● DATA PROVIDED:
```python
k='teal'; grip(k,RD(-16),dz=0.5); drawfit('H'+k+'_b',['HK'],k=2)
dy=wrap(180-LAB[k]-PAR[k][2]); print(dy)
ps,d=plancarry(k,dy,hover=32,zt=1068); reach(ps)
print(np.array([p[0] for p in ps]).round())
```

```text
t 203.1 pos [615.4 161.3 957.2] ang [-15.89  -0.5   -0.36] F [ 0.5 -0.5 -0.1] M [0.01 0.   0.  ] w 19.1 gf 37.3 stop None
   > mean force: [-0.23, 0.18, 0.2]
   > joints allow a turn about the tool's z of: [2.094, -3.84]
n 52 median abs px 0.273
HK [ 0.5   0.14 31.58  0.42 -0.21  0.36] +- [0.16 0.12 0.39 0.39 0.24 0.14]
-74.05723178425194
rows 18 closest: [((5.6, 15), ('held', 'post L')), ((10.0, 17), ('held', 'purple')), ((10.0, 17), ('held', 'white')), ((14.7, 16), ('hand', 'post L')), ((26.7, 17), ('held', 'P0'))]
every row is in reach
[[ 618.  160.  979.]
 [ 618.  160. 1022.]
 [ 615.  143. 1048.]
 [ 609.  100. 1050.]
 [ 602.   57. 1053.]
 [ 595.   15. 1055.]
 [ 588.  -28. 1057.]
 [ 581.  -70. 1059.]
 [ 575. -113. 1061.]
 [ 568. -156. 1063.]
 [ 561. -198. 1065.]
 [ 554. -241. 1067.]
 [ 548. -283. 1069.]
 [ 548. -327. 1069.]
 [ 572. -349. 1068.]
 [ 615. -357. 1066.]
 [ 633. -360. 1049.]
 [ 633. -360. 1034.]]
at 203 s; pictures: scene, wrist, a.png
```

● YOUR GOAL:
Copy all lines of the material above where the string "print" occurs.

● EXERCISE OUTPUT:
dy=wrap(180-LAB[k]-PAR[k][2]); print(dy)
print(np.array([p[0] for p in ps]).round())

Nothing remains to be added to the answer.